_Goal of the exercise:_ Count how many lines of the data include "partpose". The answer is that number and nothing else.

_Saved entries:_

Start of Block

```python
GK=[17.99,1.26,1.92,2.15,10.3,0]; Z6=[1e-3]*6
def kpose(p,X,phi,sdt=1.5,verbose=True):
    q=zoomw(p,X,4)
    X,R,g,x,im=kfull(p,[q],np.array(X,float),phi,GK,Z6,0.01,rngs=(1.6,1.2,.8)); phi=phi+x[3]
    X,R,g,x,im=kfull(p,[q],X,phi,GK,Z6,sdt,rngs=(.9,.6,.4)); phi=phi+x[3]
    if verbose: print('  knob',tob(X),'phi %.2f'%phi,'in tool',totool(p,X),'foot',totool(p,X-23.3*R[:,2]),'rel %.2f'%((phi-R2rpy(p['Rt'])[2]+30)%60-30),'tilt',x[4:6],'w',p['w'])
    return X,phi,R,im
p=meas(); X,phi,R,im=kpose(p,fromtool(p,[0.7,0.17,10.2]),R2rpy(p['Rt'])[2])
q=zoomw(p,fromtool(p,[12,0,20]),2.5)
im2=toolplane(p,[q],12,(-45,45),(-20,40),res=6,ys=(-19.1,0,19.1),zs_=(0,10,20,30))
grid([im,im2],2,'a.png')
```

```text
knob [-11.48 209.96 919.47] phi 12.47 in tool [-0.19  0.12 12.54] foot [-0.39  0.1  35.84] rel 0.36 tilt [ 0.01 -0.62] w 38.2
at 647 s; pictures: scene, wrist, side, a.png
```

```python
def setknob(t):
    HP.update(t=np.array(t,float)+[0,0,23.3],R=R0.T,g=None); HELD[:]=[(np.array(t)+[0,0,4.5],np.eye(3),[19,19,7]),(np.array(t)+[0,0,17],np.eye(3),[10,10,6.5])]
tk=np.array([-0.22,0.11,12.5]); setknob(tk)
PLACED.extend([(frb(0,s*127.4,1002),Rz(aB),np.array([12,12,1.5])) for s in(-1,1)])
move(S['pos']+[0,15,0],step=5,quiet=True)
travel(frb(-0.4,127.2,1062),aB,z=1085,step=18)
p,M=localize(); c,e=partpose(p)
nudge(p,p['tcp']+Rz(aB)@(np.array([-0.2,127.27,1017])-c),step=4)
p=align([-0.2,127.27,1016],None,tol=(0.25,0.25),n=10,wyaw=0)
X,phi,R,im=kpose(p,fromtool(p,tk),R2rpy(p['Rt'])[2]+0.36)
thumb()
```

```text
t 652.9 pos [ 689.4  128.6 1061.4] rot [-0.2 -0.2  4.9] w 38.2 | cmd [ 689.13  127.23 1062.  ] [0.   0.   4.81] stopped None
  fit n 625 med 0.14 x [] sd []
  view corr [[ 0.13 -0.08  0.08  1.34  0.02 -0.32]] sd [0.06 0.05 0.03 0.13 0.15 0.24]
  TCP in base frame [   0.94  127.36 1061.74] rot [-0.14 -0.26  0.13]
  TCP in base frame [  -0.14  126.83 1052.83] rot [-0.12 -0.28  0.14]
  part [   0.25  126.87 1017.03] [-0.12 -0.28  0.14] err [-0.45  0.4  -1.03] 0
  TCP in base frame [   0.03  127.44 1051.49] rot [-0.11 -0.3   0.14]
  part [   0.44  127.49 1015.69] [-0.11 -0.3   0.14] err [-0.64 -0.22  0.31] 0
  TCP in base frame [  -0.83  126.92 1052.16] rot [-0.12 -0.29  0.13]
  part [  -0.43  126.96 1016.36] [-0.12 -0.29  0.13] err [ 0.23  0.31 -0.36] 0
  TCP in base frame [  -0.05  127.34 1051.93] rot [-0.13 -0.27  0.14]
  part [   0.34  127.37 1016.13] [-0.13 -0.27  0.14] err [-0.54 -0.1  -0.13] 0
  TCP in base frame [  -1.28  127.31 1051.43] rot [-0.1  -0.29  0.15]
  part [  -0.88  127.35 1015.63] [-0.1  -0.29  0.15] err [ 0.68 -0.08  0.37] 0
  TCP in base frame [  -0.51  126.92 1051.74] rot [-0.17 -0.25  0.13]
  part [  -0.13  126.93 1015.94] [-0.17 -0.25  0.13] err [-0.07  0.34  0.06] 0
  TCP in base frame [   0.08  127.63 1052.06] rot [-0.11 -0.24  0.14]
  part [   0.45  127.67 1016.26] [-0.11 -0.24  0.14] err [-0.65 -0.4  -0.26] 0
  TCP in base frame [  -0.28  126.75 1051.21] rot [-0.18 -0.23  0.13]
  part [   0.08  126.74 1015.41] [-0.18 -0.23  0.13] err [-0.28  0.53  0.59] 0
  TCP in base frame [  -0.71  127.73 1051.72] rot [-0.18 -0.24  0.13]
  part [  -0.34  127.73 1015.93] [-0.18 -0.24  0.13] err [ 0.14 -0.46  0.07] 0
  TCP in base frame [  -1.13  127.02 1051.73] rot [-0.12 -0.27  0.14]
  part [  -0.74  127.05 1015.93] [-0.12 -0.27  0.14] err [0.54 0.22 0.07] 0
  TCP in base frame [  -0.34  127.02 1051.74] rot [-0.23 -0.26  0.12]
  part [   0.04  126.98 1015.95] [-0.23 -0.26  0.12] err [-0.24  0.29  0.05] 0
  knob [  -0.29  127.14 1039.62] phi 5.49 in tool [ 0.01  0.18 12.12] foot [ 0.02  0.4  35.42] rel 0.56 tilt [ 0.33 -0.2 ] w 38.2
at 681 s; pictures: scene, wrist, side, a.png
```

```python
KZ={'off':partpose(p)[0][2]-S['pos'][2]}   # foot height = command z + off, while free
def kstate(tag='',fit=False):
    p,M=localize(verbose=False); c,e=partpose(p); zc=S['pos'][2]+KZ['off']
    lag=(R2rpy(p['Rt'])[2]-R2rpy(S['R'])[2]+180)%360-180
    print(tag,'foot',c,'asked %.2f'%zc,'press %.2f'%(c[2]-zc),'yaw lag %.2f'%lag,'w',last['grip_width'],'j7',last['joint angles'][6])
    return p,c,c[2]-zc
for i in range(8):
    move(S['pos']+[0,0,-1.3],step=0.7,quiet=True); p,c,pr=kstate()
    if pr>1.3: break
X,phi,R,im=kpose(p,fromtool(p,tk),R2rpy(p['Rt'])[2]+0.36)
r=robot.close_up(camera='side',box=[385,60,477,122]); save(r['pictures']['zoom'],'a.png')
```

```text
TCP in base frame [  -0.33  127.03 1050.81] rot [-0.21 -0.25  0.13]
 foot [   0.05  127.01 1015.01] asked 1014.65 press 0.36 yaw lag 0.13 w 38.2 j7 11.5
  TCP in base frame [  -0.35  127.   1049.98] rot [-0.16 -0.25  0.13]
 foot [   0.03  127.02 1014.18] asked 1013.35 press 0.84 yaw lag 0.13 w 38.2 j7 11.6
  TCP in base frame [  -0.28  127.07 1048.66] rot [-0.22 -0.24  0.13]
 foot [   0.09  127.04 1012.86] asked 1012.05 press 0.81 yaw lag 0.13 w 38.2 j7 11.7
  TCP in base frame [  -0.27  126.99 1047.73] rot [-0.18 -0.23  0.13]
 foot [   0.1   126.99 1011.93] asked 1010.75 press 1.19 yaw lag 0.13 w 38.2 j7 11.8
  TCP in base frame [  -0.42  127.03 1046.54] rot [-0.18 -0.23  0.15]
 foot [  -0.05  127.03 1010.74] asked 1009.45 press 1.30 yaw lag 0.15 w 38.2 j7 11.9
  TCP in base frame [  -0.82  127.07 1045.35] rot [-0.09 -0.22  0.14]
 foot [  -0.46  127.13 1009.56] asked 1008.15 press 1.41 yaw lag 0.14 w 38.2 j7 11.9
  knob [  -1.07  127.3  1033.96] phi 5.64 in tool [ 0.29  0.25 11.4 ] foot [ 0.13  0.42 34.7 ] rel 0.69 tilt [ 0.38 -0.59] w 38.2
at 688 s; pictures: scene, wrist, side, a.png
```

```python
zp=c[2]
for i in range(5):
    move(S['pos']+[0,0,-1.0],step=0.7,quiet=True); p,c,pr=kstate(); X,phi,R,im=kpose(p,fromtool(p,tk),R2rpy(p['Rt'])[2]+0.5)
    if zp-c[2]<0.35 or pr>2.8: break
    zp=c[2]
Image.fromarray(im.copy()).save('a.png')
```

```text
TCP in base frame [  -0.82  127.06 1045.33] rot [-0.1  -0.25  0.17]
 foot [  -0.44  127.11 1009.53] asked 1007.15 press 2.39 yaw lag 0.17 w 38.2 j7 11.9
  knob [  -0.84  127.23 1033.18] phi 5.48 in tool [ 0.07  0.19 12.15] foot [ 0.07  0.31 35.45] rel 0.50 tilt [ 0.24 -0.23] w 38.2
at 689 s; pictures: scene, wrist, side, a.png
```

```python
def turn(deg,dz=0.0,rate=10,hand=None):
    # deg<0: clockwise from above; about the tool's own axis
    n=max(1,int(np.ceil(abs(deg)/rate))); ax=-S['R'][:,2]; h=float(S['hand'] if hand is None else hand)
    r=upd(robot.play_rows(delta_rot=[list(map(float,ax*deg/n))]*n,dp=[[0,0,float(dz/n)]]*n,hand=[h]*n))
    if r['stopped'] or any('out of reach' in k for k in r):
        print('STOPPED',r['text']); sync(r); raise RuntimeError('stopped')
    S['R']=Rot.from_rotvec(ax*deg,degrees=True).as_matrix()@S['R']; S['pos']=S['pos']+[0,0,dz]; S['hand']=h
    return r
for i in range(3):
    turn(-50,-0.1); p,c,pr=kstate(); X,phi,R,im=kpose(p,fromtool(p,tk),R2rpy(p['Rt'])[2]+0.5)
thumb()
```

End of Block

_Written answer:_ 3